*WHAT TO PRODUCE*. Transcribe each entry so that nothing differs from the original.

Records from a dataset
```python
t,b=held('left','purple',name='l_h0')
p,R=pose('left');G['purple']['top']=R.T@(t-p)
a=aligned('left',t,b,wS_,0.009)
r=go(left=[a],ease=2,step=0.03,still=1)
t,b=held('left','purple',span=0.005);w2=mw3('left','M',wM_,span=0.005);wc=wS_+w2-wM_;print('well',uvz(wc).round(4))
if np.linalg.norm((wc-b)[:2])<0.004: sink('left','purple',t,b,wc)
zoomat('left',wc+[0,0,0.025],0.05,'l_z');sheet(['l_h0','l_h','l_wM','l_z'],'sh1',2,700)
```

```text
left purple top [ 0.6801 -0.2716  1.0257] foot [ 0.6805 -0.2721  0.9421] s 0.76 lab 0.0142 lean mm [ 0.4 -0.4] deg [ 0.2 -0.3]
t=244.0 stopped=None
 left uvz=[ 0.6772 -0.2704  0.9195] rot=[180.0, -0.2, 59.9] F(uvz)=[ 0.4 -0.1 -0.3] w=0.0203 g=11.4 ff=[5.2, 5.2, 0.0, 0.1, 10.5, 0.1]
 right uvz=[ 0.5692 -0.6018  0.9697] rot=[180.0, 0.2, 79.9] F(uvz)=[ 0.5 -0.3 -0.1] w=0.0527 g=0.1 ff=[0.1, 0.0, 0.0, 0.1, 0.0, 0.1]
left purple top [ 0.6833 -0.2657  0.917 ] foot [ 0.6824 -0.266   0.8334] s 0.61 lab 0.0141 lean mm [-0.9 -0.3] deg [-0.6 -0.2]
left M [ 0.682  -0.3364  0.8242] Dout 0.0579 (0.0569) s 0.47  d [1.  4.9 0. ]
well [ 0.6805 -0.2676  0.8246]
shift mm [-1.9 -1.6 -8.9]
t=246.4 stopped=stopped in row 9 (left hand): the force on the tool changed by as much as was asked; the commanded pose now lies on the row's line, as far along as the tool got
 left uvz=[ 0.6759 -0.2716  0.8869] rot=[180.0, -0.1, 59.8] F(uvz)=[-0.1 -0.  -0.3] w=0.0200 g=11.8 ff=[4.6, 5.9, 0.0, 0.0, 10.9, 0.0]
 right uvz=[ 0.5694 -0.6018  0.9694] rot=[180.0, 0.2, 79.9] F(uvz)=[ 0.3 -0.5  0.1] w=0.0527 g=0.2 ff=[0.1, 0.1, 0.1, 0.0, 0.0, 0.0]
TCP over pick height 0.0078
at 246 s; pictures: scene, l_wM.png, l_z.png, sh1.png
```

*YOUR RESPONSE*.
```python
t,b=held('left','purple',name='l_h0')
p,R=pose('left');G['purple']['top']=R.T@(t-p)
a=aligned('left',t,b,wS_,0.009)
r=go(left=[a],ease=2,step=0.03,still=1)
t,b=held('left','purple',span=0.005);w2=mw3('left','M',wM_,span=0.005);wc=wS_+w2-wM_;print('well',uvz(wc).round(4))
if np.linalg.norm((wc-b)[:2])<0.004: sink('left','purple',t,b,wc)
zoomat('left',wc+[0,0,0.025],0.05,'l_z');sheet(['l_h0','l_h','l_wM','l_z'],'sh1',2,700)
```

```text
left purple top [ 0.6801 -0.2716  1.0257] foot [ 0.6805 -0.2721  0.9421] s 0.76 lab 0.0142 lean mm [ 0.4 -0.4] deg [ 0.2 -0.3]
t=244.0 stopped=None
 left uvz=[ 0.6772 -0.2704  0.9195] rot=[180.0, -0.2, 59.9] F(uvz)=[ 0.4 -0.1 -0.3] w=0.0203 g=11.4 ff=[5.2, 5.2, 0.0, 0.1, 10.5, 0.1]
 right uvz=[ 0.5692 -0.6018  0.9697] rot=[180.0, 0.2, 79.9] F(uvz)=[ 0.5 -0.3 -0.1] w=0.0527 g=0.1 ff=[0.1, 0.0, 0.0, 0.1, 0.0, 0.1]
left purple top [ 0.6833 -0.2657  0.917 ] foot [ 0.6824 -0.266   0.8334] s 0.61 lab 0.0141 lean mm [-0.9 -0.3] deg [-0.6 -0.2]
left M [ 0.682  -0.3364  0.8242] Dout 0.0579 (0.0569) s 0.47  d [1.  4.9 0. ]
well [ 0.6805 -0.2676  0.8246]
shift mm [-1.9 -1.6 -8.9]
t=246.4 stopped=stopped in row 9 (left hand): the force on the tool changed by as much as was asked; the commanded pose now lies on the row's line, as far along as the tool got
 left uvz=[ 0.6759 -0.2716  0.8869] rot=[180.0, -0.1, 59.8] F(uvz)=[-0.1 -0.  -0.3] w=0.0200 g=11.8 ff=[4.6, 5.9, 0.0, 0.0, 10.9, 0.0]
 right uvz=[ 0.5694 -0.6018  0.9694] rot=[180.0, 0.2, 79.9] F(uvz)=[ 0.3 -0.5  0.1] w=0.0527 g=0.2 ff=[0.1, 0.1, 0.1, 0.0, 0.0, 0.0]
TCP over pick height 0.0078
at 246 s; pictures: scene, l_wM.png, l_z.png, sh1.png
```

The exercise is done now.